A novel approach to studying the viscosity of water has revealed new insights about the behavior of water molecules and may open pathways for liquid-based electronics.
A team of researchers led by the U.S. Department of Energy's Oak Ridge National Laboratory used a high-resolution inelastic X-ray scattering technique to measure the strong bond involving a hydrogen atom sandwiched between two oxygen atoms. This hydrogen bond is a quantum-mechanical phenomenon responsible for various properties of water, including viscosity, which determines a liquid's resistance to flow or to change shape.
While water is the most abundant substance on Earth, its behavior at a molecular level is not well understood.
"Despite all what we know about water, it is a mysterious, atypical substance that we need to better understand to unlock its vast potential, particularly in information and energy technologies," says Takeshi Egami, University of Tennessee-ORNL Distinguished Scientist/Professor working through the Shull Wollan Center – a Joint Institute for Neutron Sciences, an ORNL-UT partnership.
The team's study, "Seeing Real-Space Dynamics of Liquid Water Through Inelastic X-ray Scattering," published in Science Advances, demonstrates that it is possible to probe real-space, real-time dynamics of water and other liquids. Previous studies have provided snapshots of water's atomic structure, but little is known about how water molecules move.

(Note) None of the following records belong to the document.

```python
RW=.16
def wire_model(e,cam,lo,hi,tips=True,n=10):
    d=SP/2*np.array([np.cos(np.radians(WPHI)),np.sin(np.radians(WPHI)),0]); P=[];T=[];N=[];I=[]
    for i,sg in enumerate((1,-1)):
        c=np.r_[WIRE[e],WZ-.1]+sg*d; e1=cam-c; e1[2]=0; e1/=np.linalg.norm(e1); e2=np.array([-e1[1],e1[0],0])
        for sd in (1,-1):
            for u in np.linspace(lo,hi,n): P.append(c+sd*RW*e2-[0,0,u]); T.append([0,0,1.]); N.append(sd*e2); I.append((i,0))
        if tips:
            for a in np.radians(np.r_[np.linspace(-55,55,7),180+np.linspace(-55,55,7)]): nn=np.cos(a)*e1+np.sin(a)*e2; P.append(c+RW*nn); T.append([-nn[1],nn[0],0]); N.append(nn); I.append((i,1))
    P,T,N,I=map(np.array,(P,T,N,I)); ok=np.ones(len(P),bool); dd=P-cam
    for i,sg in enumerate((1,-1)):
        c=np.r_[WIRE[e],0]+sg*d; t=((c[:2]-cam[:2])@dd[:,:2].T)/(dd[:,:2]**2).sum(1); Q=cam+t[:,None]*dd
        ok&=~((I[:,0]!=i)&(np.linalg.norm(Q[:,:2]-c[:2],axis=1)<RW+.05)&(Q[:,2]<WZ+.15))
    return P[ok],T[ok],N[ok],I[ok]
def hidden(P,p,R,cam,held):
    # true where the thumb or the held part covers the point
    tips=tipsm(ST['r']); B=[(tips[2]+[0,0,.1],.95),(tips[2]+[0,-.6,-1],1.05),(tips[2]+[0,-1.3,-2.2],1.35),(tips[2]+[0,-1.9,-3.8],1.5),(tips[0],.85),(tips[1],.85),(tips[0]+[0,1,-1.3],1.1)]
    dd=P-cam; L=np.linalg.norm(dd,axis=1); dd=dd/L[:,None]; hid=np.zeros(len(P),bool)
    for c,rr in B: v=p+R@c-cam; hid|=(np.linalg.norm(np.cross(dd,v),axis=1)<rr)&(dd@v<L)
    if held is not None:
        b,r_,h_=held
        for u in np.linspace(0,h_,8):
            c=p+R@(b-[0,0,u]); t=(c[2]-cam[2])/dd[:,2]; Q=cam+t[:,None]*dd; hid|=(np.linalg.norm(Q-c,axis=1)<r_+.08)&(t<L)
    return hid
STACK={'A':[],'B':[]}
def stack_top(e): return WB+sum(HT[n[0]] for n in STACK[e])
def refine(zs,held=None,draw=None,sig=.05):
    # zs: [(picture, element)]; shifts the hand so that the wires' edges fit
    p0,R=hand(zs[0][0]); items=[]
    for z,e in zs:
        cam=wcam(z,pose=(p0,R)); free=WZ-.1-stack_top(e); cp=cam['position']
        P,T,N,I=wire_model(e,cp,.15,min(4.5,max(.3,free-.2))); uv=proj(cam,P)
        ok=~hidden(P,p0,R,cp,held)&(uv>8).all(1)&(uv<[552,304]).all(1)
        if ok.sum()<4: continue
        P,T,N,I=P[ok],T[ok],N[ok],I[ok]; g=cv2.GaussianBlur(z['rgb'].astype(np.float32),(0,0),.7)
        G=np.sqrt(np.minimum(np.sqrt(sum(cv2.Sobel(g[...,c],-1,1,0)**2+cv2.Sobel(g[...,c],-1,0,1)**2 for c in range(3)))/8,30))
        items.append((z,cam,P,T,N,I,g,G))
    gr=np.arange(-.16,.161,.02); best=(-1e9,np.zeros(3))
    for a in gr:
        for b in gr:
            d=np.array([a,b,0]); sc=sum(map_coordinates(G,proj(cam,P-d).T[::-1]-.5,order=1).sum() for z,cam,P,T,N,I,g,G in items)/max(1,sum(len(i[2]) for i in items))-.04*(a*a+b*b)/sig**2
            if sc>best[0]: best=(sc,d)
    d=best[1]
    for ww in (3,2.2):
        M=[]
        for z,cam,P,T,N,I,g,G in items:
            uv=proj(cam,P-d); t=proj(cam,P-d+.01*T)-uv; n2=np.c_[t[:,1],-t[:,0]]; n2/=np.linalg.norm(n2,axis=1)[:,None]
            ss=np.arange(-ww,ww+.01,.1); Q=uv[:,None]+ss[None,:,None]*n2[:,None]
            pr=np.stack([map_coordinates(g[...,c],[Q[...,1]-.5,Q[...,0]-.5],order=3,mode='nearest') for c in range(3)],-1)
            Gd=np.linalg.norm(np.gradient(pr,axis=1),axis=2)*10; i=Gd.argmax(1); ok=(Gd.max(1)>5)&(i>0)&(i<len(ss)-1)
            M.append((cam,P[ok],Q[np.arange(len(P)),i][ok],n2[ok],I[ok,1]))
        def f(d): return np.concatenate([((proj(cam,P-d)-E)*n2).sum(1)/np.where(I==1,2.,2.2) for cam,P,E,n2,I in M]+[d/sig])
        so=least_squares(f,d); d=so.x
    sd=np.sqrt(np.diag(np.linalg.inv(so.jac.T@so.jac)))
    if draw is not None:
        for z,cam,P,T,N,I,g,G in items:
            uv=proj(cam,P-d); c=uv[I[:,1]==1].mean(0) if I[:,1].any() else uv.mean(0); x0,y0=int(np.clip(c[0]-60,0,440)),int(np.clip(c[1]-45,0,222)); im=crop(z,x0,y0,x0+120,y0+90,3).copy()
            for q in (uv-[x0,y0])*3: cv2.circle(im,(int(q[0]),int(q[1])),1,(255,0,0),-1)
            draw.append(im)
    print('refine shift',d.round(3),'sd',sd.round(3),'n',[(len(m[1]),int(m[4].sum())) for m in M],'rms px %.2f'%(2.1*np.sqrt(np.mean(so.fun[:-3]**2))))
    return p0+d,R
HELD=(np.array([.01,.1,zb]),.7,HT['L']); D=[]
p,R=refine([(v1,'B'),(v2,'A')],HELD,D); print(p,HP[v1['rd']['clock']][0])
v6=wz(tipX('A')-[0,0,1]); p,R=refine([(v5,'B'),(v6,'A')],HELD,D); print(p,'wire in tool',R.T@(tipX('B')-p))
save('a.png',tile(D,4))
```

"The hydrogen bond has a strong effect on the dynamic correlation between molecules as they move through space and time, but so far the data, mostly by optical laser spectroscopy, yielded broad or 'hazy' results with unclear specificity," Egami says.
For a clearer picture, the joint ORNL-UT team used an advanced X-ray technique known as inelastic X-ray scattering to determine molecular movement. They found that the dynamics of oxygen-to-oxygen bonding between water molecules is, surprisingly, not random but highly coordinated. When the bond between water molecules is disrupted, the strong hydrogen bonds work to maintain a stable environment over a specific period of time.
"We found that the amount of time it takes for a molecule to change its 'neighbor' molecule determines the water's viscosity," Egami says. This new discovery would stimulate further studies on exerting control over the viscosity of other liquids.
Egami views the current work as a springboard to more advanced research that will leverage neutron scattering techniques at the Spallation Neutron Source at ORNL, a DOE Office of Science User Facility, to further determine the origin of viscosity and other dynamic properties of liquids.
The researchers approach could also be used to characterize the molecular behavior and viscosity of ionic, or salty, liquids and other liquid substances, which would aid in the development of new types of semiconductor devices with liquid electrolyte insulating layers, better batteries, and improved lubricants.
Along with Egami, the Science Advances paper's coauthors included Takuya Iwashita and Bin Wu of the Shull Wollan Center and UT; Wei-Ren Chen of the Shull Wollan Center and ORNL; and Satoshi Tsutsui and Alfred Q. R. Baron of the SPring-8/RIKEN, Japan Synchrotron Radiation Research Institute.
The research was funded by DOE's Office of Science. Inelastic x-ray scattering was performed at the SPring-8 synchrotron radiation facility in Japan.